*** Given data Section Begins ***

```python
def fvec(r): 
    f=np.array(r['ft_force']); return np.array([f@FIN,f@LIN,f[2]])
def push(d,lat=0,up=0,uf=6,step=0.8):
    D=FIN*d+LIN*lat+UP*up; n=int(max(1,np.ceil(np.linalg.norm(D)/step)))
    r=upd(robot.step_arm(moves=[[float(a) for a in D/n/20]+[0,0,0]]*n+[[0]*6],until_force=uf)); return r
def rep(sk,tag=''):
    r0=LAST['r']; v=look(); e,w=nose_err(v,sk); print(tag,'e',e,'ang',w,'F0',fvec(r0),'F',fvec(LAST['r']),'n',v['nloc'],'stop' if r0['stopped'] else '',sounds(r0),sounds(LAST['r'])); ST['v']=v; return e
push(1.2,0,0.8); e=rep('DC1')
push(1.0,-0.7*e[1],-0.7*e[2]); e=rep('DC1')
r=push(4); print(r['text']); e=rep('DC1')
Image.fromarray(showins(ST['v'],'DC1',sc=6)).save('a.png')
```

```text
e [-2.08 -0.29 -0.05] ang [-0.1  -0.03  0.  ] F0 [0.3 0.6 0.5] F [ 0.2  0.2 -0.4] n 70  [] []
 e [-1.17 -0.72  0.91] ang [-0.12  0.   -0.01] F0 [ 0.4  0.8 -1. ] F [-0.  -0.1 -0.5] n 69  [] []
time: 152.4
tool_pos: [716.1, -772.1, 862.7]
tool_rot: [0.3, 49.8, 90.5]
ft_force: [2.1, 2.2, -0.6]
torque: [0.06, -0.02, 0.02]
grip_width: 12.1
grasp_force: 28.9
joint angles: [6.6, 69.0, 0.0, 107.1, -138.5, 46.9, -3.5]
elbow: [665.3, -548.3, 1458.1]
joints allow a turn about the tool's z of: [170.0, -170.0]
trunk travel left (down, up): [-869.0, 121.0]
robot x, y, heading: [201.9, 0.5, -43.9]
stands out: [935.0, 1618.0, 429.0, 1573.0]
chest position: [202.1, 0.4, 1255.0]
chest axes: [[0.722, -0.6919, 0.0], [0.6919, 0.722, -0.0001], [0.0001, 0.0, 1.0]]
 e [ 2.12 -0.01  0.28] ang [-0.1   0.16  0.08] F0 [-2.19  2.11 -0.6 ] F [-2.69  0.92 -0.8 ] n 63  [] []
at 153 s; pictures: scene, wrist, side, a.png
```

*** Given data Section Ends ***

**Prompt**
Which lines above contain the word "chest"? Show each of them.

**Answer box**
chest position: [202.1, 0.4, 1255.0]
chest axes: [[0.722, -0.6919, 0.0], [0.6919, 0.722, -0.0001], [0.0001, 0.0, 1.0]]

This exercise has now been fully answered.